Вдоволь насмотревшись на нее, решил, что все-таки неправильно оставлять Ники здесь. В комнате все еще холодно. Пытаясь действовать как можно аккуратнее, чтобы не разбудить, я подхватил ее на руки и понес наверх. Старался идти как можно медленнее, убеждая себя, что просто оберегаю тем самым ее сон, а не наслаждаюсь моментом близости ее тела, аромата, дыхания. Сладостный самообман. Я мог сколько угодно повторять себе, что это проявление заботы, но реакция тела не давала забывать, что на моих руках девушка, которую, несмотря ни на что, я все так же страстно желал и боготворил. Ни время, ни расстояние не смогли изменить этого. Я ничего не забыл: ни ее податливого тела подо мной, ни ее сладких стонов, ни горящих глаз, смотревших на меня со всеобъемлющей любовью восемь лет назад. Не смог выжечь воспоминания из памяти, как бы ни старался. Они жили своей жизнью и периодически мучали меня во снах, напоминая о том, что потеряно для меня навсегда.
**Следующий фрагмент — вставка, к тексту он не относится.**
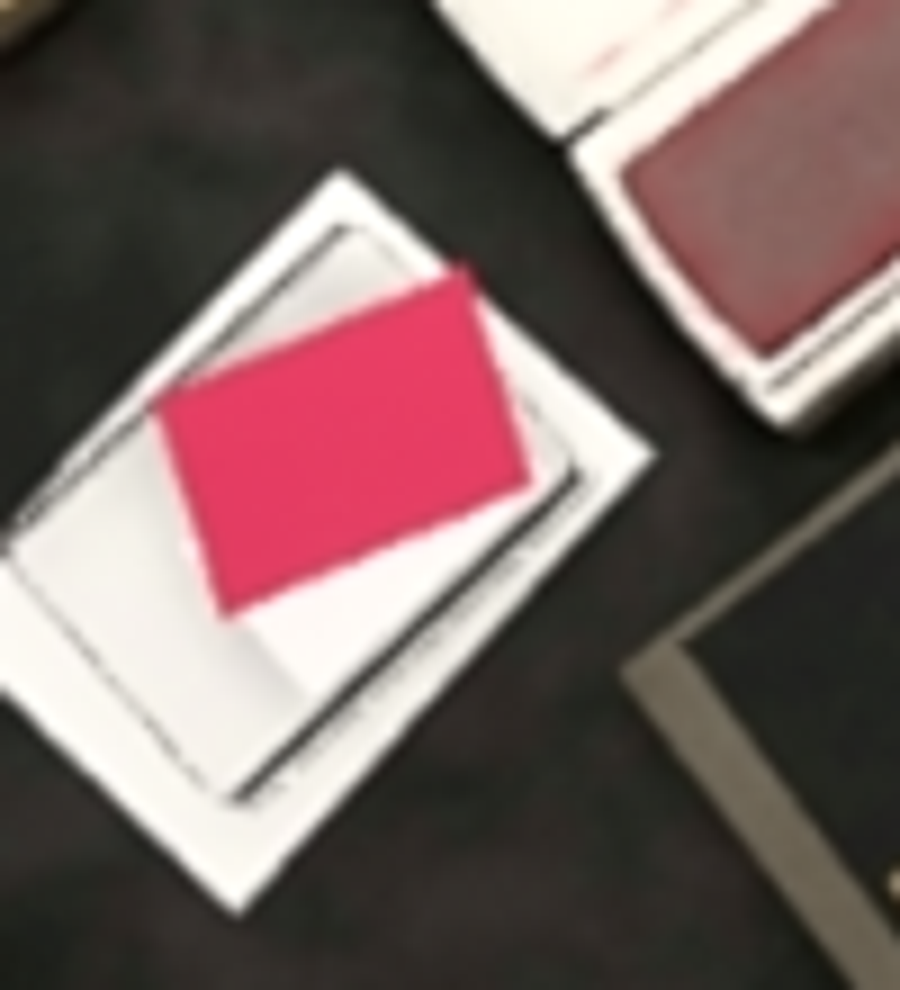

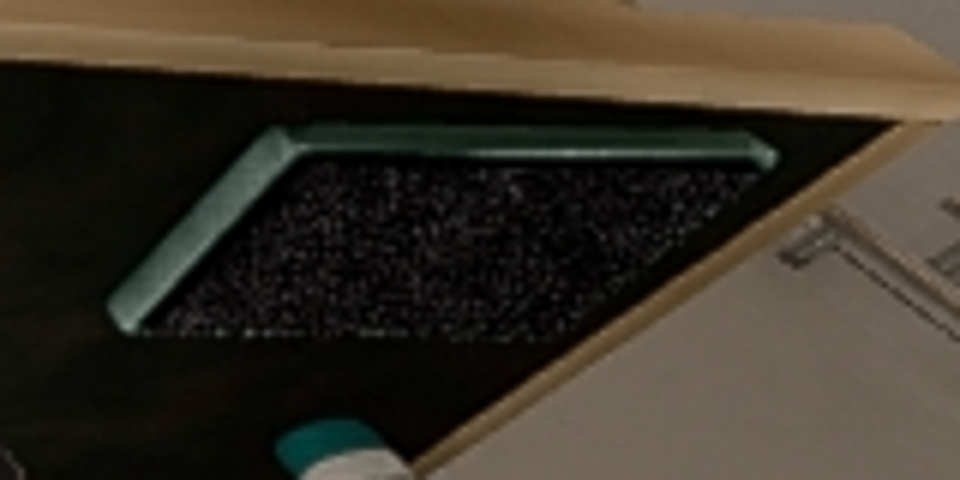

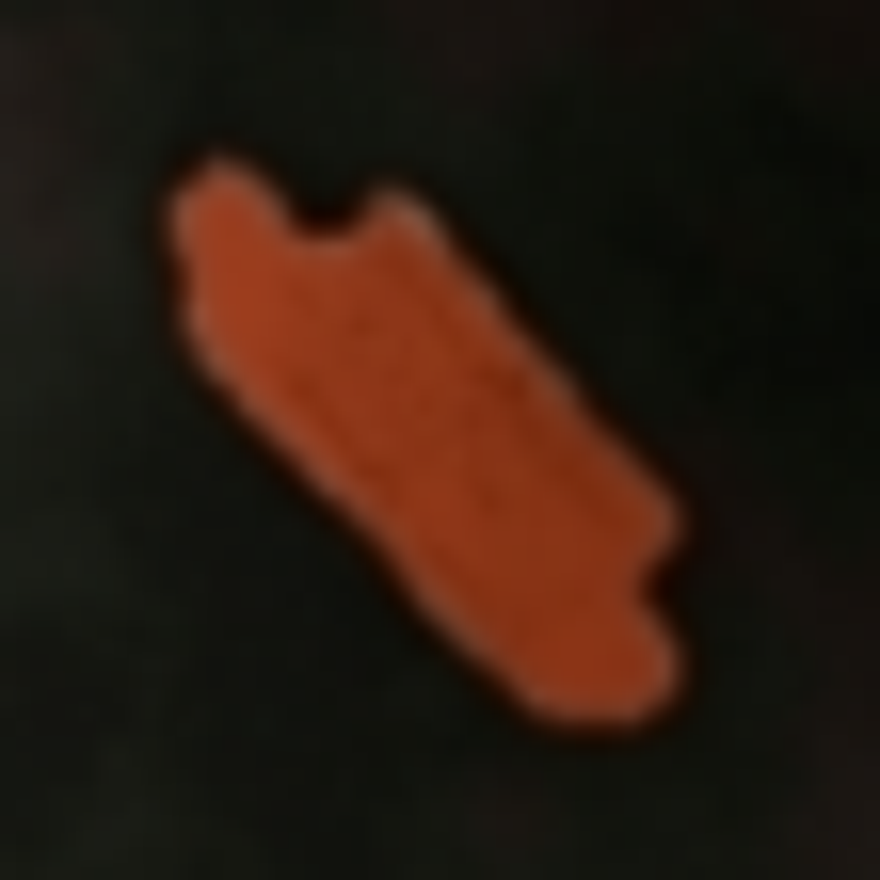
Добравшись до комнаты Ники, я уложил ее в кровать, накрыл одеялом и присел рядом, чтобы еще раз посмотреть на свое прекрасное наваждение. Наклонившись, поцеловал ее в висок, спустившись чуть ниже, в щеку и напоследок едва коснулся ее губ своими.
– Пусть это будет нашим последним поцелуем. Спи спокойно, Ники.
Глава 7. Неизвестный. Лос-Анджелес
Ночь.
Нет ничего честнее ночи.
Она обнажает наши потаенные мотивы. Наше прогнившее естество. Наши самые губительные пороки.
Ночь – время безумцев, заложников искусства, узников собственной тени и… мстителей. Тех, кто готовится обнажить оружие, чтобы нанести удар во имя правосудия.
Как завещал старик Артур Конан Дойл устами одного из своих героев: от мести не получишь никакого удовольствия, если твой обидчик не успеет понять, кто нанес ему удар и за какие прегрешения.
Я прилежный ученик. А потому мой обидчик не просто поймет, кто явился по его гнилую душу. Он успеет прочувствовать на собственной никчемной шкуре все круги ада, на которые обрек меня много лет назад. Окунется в пучину отчаяния, где я встречу его с распростертыми объятиями и, сжав пальцы на горле, заставлю лицезреть падение всех, кто ему дорог. С каждой жертвой, с каждым новым витком скорби кольцо моих пальцев на его шее будет становиться теснее. Пока не сожмется до предела, навеки перекрыв кислород.
– Но прежде… Прежде мы немного поиграем, – легкий смешок сорвался с моих губ, разбившись о тишину ночи, пока я стоял на одной из крыш высоток.